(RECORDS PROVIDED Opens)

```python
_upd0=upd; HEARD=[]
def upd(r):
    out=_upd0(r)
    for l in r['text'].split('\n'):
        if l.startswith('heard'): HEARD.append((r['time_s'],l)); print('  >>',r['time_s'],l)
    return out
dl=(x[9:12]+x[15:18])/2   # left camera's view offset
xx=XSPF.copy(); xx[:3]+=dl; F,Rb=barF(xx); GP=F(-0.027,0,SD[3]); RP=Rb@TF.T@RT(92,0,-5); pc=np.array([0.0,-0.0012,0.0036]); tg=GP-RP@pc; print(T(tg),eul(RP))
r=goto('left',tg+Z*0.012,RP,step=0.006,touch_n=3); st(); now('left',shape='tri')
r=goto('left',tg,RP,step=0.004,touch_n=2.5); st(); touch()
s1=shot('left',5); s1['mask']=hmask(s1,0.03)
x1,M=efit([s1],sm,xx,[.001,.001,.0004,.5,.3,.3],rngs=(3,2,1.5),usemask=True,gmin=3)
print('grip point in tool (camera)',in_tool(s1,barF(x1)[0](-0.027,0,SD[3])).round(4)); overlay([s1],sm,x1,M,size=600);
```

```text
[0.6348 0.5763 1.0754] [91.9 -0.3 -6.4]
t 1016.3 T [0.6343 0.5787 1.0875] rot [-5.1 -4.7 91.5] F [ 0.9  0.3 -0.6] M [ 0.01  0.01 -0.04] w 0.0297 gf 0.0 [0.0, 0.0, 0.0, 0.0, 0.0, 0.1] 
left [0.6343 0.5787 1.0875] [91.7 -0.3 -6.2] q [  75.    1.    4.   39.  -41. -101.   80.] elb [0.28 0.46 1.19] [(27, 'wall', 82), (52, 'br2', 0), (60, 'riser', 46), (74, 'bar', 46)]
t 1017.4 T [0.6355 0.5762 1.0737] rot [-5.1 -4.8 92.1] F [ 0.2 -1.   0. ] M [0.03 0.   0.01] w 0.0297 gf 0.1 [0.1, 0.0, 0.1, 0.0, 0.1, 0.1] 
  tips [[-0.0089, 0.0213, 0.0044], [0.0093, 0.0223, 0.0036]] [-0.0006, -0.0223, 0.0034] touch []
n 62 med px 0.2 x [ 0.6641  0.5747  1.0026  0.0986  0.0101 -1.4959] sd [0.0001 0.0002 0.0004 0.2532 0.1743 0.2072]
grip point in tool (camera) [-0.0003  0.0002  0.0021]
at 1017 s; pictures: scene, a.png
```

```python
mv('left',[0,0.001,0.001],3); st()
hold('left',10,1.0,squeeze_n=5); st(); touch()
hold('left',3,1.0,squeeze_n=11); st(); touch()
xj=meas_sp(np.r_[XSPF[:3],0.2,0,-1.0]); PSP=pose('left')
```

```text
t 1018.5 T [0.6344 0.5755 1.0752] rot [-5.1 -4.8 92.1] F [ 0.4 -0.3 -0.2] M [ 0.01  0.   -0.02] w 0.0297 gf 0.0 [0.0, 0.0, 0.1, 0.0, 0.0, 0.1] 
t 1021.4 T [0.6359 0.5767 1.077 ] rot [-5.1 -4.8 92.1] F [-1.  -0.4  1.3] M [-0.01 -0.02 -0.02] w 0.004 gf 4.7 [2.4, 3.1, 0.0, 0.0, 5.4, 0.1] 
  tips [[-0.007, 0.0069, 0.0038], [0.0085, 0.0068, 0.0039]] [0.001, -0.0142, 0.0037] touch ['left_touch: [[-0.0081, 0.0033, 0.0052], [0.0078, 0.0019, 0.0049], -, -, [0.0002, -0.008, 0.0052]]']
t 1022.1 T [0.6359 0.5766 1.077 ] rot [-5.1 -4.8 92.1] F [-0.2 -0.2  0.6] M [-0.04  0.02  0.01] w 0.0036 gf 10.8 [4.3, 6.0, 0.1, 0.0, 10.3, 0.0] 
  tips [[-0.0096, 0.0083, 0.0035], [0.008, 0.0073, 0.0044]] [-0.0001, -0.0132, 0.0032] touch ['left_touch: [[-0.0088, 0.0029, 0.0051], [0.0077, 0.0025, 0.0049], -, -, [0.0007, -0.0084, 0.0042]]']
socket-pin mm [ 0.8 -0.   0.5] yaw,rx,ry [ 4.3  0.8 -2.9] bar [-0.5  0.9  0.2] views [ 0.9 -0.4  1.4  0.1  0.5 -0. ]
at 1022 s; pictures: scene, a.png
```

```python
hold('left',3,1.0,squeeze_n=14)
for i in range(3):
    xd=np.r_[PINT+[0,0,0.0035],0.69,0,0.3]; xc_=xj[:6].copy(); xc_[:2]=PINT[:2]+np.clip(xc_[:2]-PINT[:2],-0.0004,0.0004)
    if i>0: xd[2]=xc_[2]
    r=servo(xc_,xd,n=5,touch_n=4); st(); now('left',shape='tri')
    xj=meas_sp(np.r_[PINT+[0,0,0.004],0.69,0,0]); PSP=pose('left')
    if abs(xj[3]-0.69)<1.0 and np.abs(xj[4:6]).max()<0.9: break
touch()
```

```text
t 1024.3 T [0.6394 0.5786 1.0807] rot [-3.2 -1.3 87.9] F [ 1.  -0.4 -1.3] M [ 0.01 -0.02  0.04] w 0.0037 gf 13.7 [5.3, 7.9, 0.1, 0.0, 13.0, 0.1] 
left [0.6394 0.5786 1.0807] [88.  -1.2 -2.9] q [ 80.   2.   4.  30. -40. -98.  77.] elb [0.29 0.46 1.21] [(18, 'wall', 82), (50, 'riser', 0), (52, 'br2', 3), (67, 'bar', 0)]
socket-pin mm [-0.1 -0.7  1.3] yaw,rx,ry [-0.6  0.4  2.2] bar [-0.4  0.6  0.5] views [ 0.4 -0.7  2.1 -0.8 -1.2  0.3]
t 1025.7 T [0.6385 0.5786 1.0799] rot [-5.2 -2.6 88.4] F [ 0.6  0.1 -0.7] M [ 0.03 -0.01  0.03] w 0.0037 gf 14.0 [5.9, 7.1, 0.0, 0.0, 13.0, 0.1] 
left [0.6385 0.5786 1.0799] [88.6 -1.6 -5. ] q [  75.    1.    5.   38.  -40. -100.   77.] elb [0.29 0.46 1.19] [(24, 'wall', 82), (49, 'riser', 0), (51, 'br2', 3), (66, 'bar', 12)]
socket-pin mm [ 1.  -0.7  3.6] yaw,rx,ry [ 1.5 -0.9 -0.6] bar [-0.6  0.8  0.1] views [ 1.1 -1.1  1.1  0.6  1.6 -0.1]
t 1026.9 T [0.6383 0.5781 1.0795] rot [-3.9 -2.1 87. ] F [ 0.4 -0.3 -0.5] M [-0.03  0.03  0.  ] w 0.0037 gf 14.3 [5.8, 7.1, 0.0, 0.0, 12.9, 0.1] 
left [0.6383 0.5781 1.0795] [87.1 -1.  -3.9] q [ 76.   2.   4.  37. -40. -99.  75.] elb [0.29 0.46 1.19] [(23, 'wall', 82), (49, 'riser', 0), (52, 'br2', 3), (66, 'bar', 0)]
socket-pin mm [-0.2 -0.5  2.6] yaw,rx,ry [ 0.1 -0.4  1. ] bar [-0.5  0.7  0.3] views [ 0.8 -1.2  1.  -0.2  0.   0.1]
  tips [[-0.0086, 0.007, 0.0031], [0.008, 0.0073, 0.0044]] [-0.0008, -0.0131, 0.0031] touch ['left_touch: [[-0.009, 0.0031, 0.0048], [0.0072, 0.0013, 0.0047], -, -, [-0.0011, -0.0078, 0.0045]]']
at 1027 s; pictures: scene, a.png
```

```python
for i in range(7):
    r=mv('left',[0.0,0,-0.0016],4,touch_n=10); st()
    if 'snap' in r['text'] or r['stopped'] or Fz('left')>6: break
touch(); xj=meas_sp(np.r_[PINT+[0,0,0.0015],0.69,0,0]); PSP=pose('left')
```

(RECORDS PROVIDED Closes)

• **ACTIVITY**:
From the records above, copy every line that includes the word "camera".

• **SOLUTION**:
dl=(x[9:12]+x[15:18])/2   # left camera's view offset
print('grip point in tool (camera)',in_tool(s1,barF(x1)[0](-0.027,0,SD[3])).round(4)); overlay([s1],sm,x1,M,size=600);
grip point in tool (camera) [-0.0003  0.0002  0.0021]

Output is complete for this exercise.